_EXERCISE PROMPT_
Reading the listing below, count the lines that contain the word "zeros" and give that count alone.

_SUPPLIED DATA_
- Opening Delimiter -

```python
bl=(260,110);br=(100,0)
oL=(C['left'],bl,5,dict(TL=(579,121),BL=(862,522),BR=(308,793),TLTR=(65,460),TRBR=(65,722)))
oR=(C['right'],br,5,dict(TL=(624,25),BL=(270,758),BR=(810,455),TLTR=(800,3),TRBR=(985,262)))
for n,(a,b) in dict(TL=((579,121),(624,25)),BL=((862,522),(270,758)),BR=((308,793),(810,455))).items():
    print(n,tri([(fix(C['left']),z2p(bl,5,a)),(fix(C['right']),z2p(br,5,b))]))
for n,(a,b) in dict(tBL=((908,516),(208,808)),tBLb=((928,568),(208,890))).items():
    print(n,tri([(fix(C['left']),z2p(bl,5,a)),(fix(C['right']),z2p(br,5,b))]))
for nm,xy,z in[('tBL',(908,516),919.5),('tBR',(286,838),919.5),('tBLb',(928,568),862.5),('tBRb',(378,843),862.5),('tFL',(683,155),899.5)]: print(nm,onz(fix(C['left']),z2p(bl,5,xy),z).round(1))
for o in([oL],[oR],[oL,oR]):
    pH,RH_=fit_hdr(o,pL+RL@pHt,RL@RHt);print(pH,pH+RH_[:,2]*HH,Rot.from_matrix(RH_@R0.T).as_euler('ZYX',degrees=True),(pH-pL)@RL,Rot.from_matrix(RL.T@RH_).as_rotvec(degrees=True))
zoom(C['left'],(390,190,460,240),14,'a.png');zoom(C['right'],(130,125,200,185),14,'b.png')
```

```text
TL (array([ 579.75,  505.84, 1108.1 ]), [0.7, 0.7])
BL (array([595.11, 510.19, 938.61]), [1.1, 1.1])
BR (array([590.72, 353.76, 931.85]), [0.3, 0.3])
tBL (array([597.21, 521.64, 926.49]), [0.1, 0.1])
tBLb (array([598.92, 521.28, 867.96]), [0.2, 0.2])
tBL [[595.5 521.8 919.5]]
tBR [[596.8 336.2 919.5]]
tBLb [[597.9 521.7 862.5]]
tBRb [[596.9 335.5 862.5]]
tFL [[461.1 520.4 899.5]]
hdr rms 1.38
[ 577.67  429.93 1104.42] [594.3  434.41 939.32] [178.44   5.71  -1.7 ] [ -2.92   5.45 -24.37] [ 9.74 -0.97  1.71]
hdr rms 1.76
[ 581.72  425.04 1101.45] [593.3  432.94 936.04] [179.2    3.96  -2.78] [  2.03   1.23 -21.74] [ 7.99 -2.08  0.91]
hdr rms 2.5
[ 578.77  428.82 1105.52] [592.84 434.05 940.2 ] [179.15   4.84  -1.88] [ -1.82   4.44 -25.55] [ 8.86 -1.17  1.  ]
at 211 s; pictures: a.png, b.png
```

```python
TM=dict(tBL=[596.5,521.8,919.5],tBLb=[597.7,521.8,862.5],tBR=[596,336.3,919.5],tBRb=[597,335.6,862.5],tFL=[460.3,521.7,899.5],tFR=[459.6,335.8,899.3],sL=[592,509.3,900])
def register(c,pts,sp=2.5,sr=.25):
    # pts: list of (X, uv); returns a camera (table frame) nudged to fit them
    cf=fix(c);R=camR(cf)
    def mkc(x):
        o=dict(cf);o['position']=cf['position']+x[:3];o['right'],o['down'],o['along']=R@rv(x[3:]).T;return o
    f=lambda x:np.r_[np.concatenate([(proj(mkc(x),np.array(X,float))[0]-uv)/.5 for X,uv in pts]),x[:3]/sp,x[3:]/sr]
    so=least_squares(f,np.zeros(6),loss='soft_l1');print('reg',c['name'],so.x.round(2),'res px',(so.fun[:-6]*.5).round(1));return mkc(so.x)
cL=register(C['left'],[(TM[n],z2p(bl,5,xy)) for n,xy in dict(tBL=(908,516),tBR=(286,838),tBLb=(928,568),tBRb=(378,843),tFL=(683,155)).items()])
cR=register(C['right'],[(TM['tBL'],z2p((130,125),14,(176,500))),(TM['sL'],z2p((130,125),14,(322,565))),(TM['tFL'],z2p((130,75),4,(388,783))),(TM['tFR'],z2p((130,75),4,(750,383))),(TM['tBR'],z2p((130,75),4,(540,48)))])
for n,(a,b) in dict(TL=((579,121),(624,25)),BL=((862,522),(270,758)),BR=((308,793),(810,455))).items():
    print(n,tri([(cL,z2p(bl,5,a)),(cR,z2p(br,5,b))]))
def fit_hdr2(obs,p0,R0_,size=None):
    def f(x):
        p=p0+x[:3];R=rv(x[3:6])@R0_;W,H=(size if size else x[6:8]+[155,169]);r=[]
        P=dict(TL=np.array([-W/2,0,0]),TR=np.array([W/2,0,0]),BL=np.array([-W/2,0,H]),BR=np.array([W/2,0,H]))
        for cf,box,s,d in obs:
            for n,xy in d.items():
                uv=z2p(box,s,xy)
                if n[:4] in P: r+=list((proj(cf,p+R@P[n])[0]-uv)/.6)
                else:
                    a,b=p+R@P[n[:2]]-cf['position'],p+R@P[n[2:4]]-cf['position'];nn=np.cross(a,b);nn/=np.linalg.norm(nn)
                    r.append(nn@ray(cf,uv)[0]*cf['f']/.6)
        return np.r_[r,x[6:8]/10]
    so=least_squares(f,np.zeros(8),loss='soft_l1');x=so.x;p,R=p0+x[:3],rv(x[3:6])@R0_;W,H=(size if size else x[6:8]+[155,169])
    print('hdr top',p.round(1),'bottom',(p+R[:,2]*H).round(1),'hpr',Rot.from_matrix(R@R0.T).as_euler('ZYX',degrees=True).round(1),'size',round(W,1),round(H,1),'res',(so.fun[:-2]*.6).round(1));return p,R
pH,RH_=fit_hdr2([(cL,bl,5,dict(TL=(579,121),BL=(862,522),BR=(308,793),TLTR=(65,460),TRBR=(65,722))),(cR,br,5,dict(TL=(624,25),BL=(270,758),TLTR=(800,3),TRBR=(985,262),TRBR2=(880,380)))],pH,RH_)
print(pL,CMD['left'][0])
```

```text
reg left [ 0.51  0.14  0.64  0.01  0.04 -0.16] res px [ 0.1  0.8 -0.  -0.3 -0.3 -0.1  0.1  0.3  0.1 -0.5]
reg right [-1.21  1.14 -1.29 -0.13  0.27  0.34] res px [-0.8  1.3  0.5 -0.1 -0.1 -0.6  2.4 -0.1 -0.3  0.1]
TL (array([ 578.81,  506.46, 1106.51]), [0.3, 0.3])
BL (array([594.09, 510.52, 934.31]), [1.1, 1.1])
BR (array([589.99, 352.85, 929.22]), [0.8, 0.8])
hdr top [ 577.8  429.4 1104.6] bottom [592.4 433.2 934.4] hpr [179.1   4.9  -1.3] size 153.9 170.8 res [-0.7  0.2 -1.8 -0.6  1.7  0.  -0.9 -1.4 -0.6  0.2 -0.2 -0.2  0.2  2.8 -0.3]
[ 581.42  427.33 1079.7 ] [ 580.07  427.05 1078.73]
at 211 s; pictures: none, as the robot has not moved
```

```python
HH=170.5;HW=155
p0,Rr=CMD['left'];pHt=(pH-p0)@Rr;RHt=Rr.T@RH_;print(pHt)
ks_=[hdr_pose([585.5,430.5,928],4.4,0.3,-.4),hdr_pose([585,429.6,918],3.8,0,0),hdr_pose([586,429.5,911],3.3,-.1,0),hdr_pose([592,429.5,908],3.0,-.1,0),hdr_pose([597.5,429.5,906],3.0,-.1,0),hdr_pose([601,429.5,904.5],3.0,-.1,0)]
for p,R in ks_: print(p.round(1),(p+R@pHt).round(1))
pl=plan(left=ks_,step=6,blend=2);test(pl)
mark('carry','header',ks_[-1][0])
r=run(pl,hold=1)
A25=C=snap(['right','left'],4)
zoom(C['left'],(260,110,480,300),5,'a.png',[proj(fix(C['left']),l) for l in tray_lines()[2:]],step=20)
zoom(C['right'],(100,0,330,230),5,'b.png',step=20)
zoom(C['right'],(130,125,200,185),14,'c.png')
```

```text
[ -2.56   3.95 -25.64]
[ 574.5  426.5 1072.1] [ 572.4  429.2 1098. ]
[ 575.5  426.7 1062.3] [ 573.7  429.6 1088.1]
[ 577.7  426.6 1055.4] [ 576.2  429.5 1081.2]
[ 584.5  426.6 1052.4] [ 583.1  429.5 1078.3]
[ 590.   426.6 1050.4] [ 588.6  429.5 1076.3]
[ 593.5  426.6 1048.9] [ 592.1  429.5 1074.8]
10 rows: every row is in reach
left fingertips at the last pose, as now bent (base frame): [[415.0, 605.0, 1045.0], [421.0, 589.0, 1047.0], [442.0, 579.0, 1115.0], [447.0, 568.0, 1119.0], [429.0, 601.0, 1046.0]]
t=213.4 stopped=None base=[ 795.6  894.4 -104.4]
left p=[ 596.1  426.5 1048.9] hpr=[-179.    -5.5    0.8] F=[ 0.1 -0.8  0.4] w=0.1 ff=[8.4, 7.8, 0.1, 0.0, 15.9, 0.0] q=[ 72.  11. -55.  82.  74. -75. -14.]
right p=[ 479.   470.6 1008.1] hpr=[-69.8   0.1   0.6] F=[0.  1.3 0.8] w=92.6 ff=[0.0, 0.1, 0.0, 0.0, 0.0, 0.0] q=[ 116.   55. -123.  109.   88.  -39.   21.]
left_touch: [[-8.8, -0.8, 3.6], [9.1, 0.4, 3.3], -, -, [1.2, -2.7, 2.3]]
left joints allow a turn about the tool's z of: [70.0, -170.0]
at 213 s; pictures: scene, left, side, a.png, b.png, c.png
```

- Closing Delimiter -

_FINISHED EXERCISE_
2